The world consists of a group of rich nations and a large number of poor nations. It is usually held that economic development takes place in a series of capitalist stages and that today’s underdeveloped countries are still in a stage of history through which the now developed countries passed long ago. The countries that are now fully developed have never been underdeveloped in the first place, though they might have been undeveloped.[3]

Examples of Underdeveloped Countries and Regions


1.Africa

Africa is the second-largest continent on the planet (after Asia) in both land area and population—with more than 800 million people living in fifty-four countries. With a total land area of more than 30,221,532 km2 (11,668,599 sq mi), Africa accounts for 20% of the land on the planet; its population accounts for one-seventh of the population of earth. It is also the most underdeveloped continent that experienced systematic de-population and human resource exploitation for centuries.

African underdevelopment has been much studied and debated since African nations gained self-government in the decades after the Second World War. Africa has abundant resources, yet often suffers from high levels of political corruption, which distorts policy making and government resource allocation. Inter-communal violence and competition has damaged economies in some nations, and human capital levels, such as education, remain low, negatively affecting productivity.

2.Afghanistan

Afghanistan is bordered on the north by Turkmenistan, Uzbekistan, and Tajikistan, on the extreme northeast by China, on the east and south by Pakistan, and by Iran on the west. The country is split east to west by the Hindu Kush mountain range, rising in the east to heights of 24,000 ft (7,315 m). Afghanistans's GDP for 2009 was $23.3 billion and annual per capita $800. In 2008 Unemployment was at 35% having a labor force of 15 million split between agriculture 80%, industry 10% and services 10%.[4]

Afghanistan' underdevelopment has been fuelled by an ineffective trade policy meaning products are inefficiently traded and little economic growth is gained. This lack of trade agreements has been created due to pervasive political and military corruption and cultural and religious unrest leaving the country broken and the economy shattered.[5] Gross domestic product had fallen significantly because of loss of labor and capital and disruption of trade and transport. Continuing internal conflict disadvantaged both domestic efforts at reconstruction as well as international aid efforts. The country today however is beginning to make some progress.[6]

3.Asia

4.Latin America

Latin America, as it is most commonly thought as, is made up of the South American nations where the language is derived from Latin, including Spanish, Portuguese and French languages. Latin America is one of the most underdeveloped regions in the world due to their annual per capita income being less than 1,000 USD. Their life expectancies are twenty years less than the developed world as well as infant mortality rates being very high. Malnourishment, homelessness and unemployment are very common in this region as the countries are poor and backward having many communities filled with poverty.[7] Latin America has suffered due to overpopulation, having no capacity to manage the people their situation has only become worse, with increased poverty and homelessness.[8]

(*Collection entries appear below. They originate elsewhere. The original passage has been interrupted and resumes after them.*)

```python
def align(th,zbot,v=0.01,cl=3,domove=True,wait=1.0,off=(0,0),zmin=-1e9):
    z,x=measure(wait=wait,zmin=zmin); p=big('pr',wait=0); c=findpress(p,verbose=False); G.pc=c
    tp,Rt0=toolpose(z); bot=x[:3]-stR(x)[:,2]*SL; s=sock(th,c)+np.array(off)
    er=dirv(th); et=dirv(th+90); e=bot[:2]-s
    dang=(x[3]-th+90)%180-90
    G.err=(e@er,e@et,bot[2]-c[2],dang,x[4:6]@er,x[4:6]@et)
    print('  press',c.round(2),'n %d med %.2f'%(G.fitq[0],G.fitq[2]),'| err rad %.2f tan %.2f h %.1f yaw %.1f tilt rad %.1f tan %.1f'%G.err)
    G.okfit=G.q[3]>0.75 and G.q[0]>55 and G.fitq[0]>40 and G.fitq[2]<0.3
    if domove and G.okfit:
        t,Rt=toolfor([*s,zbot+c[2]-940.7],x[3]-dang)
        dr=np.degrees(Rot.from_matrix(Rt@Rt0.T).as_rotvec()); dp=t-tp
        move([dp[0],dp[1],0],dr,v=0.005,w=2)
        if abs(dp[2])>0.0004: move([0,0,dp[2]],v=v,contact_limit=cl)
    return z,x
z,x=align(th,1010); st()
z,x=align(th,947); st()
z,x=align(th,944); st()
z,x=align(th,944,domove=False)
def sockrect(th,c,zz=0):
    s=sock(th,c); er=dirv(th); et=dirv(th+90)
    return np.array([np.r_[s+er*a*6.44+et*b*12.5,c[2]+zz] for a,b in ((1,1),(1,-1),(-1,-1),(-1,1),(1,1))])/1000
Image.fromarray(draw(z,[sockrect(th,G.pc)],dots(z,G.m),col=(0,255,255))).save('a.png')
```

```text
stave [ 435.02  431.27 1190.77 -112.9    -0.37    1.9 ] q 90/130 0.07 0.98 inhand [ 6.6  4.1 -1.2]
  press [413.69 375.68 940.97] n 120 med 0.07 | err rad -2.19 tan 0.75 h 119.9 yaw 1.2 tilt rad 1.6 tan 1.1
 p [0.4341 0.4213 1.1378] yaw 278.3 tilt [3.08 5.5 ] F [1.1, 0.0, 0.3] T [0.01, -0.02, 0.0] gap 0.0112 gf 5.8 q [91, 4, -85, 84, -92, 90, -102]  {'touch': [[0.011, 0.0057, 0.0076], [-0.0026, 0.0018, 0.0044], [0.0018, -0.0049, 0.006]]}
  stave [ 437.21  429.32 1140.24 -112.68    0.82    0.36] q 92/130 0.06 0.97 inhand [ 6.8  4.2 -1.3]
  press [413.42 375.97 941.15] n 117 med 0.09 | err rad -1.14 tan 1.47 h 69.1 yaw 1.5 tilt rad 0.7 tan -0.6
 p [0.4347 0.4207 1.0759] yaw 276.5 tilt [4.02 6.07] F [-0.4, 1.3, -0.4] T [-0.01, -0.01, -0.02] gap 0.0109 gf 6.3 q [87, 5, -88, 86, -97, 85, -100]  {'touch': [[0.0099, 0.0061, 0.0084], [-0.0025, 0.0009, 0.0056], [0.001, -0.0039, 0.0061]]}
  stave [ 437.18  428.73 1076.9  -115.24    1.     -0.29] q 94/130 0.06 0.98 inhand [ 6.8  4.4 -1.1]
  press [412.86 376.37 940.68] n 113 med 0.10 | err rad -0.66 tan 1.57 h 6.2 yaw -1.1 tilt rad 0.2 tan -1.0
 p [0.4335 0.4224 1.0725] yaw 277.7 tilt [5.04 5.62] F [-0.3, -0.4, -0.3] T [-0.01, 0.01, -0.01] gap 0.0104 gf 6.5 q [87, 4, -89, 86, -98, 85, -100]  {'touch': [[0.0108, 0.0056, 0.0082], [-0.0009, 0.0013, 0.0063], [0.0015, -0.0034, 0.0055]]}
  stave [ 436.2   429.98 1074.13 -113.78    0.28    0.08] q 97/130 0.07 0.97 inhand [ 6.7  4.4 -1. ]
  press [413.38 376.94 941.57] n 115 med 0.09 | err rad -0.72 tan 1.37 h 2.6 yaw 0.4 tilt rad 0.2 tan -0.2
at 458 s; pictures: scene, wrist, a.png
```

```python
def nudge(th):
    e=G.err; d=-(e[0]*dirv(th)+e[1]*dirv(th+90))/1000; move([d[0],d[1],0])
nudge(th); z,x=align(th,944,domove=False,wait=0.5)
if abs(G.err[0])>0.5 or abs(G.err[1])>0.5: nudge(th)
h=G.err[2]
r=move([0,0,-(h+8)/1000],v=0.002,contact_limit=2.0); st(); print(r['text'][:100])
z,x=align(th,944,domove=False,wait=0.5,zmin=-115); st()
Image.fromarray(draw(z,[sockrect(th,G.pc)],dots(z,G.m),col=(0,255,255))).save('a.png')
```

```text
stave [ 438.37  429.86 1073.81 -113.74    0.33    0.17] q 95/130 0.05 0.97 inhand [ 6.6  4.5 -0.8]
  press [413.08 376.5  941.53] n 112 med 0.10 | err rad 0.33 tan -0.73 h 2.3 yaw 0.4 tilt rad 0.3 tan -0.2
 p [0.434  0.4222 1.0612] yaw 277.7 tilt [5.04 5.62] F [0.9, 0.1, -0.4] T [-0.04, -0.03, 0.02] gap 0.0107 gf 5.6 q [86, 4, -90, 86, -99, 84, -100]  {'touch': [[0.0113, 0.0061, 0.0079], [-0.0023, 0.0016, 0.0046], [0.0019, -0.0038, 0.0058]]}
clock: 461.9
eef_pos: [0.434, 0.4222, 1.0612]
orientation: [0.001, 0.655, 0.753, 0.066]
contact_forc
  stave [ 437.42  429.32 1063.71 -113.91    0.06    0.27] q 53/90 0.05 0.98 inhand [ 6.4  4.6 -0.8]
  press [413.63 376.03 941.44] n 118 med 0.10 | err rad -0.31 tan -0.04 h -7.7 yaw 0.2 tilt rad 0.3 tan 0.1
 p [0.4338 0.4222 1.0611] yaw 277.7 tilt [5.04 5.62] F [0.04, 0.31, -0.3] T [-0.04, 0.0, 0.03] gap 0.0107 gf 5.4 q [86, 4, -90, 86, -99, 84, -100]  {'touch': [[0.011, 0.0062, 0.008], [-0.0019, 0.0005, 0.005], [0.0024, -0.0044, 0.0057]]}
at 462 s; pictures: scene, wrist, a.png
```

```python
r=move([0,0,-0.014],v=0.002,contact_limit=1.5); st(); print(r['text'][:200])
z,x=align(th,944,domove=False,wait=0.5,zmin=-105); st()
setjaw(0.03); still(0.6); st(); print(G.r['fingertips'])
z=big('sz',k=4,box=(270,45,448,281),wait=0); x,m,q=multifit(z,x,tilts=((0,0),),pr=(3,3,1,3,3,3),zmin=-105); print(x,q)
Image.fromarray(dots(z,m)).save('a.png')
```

Latin America has faced many set backs in their battle for economic development – these included Civil wars, military dictator ships, USA invasions and the rise of the left and centre left governments.[9] Underdevelopment of Latin America has been influenced by the oppression of small countries by their large neighbours and by the exploitation of big cities and ports for the internal sources of food and labour. There have been many negative effects of free trade policies from the 19th Century preventing the development of a national industry and the lack of a strong national wage earning class.[8] The backwardness and poverty of these nations is due to the failure to be economically dependant.[9]

5.South Africa

It is argued that South Africa’s … dualist qualities of a 1st & 2nd economy. The 1st (wealth producing sector) being one that is integrated in the global economy through modern industrialization, mining, agricultural & financial services, and the 2nd a structural manifestation of poverty, underdevelopment & marginalization. With indicators such as GDP/capita at PPP of $11 240 in 2001, placing it as one the 50th wealthiest countries in the world, and on the other hand social indicators that rank it 111th in terms of HDI for the same year.[10]

Some of the causality of the underdevelopment is attributed to the institutionalized apartheid practices in South African politics, society and economics. The reforms that were introduced in 1994, have furthered the increase of inequality and uneven wealth distribution in the nation. As “Hoogeveen andO¨ zler (2005: 15) conclude that ‘Growth has not been pro-poor in South Africa as a whole, and in the instances when poverty declined for certain subgroups, the distributional shifts were still not pro-poor’.” Through the notion of adverse inclusion versus social exclusion du Toit draws attention to the fact that the present dynamics of the nation are not simply a result of being left out of mainstream economy, rather from the terms under which individuals are incorporated, . The individuals who find themselves incorporated are often not those that make up the majority of the population that lives in considerably unfavorable conditions.[11]

1.Modernization Theory

Modernization theory is a sociology-economic theory, also known as the Development theory. This highlights the positive role played by the developed world in modernizing and facilitating sustainable development in underdeveloped nations. It is often contrasted with Dependency theory.[12]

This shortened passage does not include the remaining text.